Frequency and wavelength
A radio signal is characterized by its frequency, which represents the number of cycles it completes per second and is measured in hertz (Hz). For example, 1 kHz corresponds to 1,000 cycles per second, 1 MHz to 1,000,000 cycles per second, and 1 GHz to 1,000,000,000 cycles per second. In addition to frequency, radio waves have a wavelength, defined as the distance traveled during one complete cycle. These two properties are inversely related: lower frequencies correspond to longer wavelengths, while higher frequencies result in shorter wavelengths.

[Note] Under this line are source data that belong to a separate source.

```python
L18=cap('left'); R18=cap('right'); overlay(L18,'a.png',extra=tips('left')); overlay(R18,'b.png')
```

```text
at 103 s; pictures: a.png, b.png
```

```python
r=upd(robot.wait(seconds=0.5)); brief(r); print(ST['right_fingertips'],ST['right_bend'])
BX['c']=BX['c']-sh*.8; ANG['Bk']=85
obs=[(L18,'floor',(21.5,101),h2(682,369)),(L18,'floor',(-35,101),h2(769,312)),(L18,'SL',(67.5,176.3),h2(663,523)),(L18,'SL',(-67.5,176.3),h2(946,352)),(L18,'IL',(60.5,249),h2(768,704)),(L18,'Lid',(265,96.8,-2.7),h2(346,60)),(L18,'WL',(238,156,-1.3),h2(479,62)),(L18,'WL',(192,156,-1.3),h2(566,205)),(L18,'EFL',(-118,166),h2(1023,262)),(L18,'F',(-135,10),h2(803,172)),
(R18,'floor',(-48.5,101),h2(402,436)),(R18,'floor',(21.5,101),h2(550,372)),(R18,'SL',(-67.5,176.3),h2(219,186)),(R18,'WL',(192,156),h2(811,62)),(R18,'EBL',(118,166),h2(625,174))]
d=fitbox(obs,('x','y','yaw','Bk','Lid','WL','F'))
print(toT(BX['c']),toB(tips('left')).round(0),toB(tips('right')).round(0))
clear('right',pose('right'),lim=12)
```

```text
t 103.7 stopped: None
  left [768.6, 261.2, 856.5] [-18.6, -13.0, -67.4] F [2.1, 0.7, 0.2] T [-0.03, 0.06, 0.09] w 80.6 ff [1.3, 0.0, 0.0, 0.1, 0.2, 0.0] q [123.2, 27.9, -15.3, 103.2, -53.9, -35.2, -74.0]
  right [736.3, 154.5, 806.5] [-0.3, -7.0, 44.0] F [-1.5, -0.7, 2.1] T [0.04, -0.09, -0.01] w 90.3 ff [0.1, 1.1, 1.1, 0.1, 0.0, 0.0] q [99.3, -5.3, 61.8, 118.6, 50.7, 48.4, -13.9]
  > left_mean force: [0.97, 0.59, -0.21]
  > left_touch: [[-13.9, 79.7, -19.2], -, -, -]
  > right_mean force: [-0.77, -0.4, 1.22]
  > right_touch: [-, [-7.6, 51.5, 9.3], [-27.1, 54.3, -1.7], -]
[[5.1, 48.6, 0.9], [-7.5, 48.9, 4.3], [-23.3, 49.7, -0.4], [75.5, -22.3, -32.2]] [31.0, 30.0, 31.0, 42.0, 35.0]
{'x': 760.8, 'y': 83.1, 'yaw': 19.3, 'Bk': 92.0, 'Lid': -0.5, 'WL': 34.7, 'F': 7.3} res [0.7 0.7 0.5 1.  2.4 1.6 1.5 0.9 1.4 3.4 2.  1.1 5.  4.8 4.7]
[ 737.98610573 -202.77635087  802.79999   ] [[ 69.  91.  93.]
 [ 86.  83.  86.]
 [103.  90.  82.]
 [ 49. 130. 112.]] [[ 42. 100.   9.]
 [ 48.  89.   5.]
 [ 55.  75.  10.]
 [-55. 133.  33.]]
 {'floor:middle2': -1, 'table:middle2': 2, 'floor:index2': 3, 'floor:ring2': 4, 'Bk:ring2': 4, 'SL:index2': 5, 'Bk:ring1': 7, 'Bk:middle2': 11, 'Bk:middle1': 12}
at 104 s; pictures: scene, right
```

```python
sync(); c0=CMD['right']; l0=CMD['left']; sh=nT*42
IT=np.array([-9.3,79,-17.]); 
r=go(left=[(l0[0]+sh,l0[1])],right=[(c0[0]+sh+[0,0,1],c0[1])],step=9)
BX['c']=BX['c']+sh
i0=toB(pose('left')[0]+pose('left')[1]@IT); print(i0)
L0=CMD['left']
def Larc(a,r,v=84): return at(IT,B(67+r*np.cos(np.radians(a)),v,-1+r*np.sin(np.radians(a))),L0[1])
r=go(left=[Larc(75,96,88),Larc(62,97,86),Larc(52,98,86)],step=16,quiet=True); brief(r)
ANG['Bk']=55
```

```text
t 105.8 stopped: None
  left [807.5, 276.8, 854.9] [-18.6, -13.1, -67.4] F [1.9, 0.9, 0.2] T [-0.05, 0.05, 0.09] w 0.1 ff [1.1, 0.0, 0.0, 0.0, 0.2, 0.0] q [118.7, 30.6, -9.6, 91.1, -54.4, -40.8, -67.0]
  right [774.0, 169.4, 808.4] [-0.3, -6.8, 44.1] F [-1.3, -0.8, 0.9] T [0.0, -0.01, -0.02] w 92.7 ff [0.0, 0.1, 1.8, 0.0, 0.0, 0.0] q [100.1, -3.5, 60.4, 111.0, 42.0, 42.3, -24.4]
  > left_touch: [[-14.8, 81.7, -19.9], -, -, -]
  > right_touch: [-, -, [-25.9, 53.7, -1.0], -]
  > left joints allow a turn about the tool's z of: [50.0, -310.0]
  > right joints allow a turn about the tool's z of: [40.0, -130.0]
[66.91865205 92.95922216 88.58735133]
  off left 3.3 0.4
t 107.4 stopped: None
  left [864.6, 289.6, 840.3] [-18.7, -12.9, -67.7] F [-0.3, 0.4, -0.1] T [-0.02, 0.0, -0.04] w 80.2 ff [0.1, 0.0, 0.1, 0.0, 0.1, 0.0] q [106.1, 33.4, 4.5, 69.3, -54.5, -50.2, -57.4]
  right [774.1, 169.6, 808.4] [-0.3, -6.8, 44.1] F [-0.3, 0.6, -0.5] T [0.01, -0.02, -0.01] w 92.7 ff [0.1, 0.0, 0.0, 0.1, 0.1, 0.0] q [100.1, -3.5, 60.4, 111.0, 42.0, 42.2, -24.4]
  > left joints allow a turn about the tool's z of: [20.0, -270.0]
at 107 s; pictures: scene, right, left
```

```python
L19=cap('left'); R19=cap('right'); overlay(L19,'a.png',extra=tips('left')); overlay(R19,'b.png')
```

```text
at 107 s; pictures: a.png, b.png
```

The fundamental formula is:
\[ \lambda = \frac{c}{f} \]
Here, \(\lambda\) is wavelength in metres, \(c\) is the speed of light, and \(f\) is frequency in hertz.
For practical work with MHz, use: \[ \lambda_{\mathrm{m}} \approx \frac{300}{f_{\mathrm{MHz}}} \]
At 100 MHz, the wavelength is roughly 3 metres. At 145 MHz, it is about 2.07 metres. At 433 MHz, it is about 69 cm. At 1090 MHz, the frequency used by ADS-B aircraft transponders, it is about 27.5 cm.
This matters because antenna dimensions are often fractions of a wavelength.
The quarter-wave starting point
A common vertical antenna is a quarter-wave monopole. A quarter-wave monopole is approximately one-quarter of the target wavelength long and uses a counterpoise or ground plane. A ground plane is a conductive surface used as the other half of the antenna system. A vehicle roof is a familiar example; a metal plate or several radial wires can be used on a bench.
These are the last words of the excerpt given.